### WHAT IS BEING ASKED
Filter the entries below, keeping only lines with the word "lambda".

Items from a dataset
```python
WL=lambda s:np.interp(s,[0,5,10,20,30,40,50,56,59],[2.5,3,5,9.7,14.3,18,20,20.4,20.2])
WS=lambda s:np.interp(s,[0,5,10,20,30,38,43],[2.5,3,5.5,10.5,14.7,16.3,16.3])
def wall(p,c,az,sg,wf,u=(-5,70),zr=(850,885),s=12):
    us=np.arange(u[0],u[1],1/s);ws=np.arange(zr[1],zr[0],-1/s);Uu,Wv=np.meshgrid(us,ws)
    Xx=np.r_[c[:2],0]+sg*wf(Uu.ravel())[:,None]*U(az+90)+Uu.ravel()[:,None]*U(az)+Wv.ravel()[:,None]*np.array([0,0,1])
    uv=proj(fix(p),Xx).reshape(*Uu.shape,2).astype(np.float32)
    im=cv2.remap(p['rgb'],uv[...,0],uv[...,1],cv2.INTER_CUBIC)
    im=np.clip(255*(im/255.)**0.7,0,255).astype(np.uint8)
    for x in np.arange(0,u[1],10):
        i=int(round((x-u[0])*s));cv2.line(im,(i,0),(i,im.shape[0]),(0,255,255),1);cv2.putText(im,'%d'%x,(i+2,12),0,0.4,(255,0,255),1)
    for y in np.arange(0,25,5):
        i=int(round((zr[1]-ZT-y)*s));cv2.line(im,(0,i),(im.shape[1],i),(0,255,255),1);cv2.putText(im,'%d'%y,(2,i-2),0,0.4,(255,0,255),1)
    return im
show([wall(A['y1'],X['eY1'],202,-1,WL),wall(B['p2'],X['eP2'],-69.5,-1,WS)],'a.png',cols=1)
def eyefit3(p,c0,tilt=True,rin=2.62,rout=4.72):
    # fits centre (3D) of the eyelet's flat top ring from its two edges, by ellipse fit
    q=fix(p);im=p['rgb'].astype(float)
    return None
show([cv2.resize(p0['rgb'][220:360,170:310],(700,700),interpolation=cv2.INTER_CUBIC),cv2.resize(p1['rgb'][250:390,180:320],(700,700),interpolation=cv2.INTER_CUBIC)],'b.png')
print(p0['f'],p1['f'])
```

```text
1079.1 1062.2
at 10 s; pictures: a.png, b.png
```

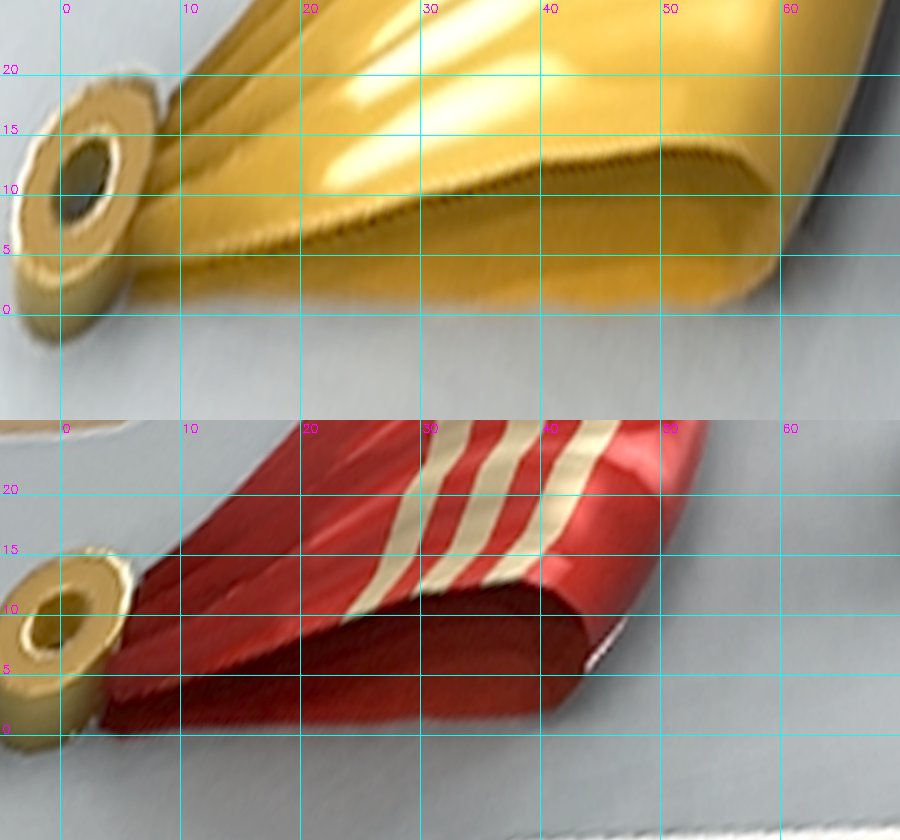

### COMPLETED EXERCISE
WL=lambda s:np.interp(s,[0,5,10,20,30,40,50,56,59],[2.5,3,5,9.7,14.3,18,20,20.4,20.2])
WS=lambda s:np.interp(s,[0,5,10,20,30,38,43],[2.5,3,5.5,10.5,14.7,16.3,16.3])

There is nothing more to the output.